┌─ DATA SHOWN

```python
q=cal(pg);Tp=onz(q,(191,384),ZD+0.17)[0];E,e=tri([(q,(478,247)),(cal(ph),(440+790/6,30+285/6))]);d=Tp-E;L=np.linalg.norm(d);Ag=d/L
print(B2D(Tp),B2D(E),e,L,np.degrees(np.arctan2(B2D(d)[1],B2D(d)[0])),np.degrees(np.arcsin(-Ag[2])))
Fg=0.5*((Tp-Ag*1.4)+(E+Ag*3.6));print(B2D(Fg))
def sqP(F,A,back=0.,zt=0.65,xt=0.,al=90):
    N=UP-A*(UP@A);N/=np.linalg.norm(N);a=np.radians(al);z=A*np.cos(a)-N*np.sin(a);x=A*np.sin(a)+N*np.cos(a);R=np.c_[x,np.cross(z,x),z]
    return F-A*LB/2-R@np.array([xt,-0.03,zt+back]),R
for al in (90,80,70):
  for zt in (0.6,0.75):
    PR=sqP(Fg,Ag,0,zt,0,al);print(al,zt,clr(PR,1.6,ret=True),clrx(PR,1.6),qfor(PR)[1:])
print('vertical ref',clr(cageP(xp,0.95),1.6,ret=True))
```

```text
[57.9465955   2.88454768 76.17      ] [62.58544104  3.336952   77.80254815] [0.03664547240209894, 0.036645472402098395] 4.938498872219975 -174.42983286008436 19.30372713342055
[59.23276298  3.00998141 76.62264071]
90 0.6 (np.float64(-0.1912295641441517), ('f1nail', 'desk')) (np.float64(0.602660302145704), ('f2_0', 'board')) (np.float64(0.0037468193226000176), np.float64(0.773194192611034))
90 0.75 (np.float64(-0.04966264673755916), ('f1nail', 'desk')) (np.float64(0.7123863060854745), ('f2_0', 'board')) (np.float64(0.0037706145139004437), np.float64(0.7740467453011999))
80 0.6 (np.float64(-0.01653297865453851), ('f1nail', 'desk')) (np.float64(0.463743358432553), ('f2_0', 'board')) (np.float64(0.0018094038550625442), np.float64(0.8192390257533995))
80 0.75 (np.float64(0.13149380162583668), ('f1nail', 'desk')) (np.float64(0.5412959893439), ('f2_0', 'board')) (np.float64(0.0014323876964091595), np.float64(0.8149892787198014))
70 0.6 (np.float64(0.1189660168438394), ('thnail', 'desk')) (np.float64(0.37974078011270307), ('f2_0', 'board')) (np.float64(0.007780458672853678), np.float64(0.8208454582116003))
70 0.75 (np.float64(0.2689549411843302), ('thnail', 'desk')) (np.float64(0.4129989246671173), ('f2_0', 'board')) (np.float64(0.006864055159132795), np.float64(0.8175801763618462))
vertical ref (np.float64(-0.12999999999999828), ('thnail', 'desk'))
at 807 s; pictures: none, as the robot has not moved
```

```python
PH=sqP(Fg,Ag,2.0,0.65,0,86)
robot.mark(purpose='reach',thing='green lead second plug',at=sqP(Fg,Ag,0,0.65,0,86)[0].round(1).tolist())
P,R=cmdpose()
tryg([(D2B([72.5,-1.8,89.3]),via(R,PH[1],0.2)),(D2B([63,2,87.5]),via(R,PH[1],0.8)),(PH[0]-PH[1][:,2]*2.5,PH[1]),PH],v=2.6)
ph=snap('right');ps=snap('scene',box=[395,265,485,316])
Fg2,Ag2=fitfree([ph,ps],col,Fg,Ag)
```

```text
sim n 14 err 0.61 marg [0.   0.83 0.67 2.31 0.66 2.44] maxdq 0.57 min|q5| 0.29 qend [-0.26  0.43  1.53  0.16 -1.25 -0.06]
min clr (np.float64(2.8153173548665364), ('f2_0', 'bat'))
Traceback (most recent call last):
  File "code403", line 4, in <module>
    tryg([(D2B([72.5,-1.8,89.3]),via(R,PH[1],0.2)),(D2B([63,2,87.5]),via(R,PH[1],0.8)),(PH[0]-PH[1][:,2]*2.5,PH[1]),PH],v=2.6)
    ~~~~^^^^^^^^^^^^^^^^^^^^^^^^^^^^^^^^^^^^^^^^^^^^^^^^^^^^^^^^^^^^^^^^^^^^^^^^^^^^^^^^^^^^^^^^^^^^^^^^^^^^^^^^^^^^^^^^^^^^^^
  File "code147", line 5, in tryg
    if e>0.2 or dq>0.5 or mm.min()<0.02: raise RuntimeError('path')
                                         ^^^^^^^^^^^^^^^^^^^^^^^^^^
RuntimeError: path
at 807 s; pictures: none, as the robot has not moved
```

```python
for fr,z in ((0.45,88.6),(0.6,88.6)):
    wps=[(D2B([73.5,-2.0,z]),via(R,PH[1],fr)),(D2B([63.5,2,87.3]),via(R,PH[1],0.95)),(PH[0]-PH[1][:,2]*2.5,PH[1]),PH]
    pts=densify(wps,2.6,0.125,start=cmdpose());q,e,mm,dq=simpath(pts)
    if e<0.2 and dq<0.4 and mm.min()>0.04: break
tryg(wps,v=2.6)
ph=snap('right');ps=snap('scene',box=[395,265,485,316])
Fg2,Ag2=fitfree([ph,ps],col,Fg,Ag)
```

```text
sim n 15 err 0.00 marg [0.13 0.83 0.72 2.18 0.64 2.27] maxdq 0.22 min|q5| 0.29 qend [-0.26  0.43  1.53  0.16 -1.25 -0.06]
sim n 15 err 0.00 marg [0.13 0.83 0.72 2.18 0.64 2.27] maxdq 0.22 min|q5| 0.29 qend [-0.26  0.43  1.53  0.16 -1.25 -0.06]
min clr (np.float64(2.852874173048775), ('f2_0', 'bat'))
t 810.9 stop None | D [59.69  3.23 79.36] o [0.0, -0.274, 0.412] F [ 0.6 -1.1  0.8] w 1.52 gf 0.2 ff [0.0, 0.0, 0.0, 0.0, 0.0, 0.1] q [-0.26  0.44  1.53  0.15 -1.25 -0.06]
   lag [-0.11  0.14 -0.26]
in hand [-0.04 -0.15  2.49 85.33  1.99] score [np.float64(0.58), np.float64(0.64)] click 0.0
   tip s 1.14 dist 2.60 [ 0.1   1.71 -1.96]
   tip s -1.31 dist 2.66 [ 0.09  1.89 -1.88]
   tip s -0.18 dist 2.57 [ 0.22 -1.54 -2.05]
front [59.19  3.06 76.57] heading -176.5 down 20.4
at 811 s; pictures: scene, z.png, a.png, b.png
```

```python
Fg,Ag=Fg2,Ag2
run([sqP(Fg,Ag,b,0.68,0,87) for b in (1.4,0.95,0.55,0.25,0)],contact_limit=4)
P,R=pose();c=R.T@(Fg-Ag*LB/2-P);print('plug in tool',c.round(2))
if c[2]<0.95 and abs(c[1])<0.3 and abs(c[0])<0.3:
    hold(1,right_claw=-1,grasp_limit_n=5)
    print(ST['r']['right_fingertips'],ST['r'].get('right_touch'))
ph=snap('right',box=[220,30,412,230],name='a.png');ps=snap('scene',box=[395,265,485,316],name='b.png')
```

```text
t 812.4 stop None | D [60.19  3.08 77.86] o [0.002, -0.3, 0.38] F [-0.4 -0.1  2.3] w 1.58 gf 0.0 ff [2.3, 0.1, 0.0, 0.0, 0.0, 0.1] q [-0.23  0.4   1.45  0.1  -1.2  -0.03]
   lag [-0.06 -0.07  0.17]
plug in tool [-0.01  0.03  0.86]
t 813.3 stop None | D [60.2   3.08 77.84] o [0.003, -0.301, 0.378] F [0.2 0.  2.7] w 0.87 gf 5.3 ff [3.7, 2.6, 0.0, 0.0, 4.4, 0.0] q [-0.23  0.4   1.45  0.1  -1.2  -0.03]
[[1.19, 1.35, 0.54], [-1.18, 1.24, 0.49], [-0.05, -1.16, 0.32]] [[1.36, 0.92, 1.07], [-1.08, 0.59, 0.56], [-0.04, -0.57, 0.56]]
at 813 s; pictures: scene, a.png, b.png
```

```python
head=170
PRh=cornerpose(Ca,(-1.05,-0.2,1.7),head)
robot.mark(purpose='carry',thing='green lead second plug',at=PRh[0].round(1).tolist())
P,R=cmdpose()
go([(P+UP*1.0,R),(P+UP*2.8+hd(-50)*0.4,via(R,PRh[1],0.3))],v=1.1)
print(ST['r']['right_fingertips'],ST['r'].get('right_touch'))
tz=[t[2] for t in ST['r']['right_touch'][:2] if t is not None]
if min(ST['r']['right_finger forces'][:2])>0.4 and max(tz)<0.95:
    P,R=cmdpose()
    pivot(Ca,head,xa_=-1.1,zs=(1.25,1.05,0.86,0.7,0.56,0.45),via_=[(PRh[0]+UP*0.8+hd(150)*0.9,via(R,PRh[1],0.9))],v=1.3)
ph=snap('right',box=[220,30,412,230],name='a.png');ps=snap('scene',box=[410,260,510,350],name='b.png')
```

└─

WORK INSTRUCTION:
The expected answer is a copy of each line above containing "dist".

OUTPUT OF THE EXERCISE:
   tip s 1.14 dist 2.60 [ 0.1   1.71 -1.96]
   tip s -1.31 dist 2.66 [ 0.09  1.89 -1.88]
   tip s -0.18 dist 2.57 [ 0.22 -1.54 -2.05]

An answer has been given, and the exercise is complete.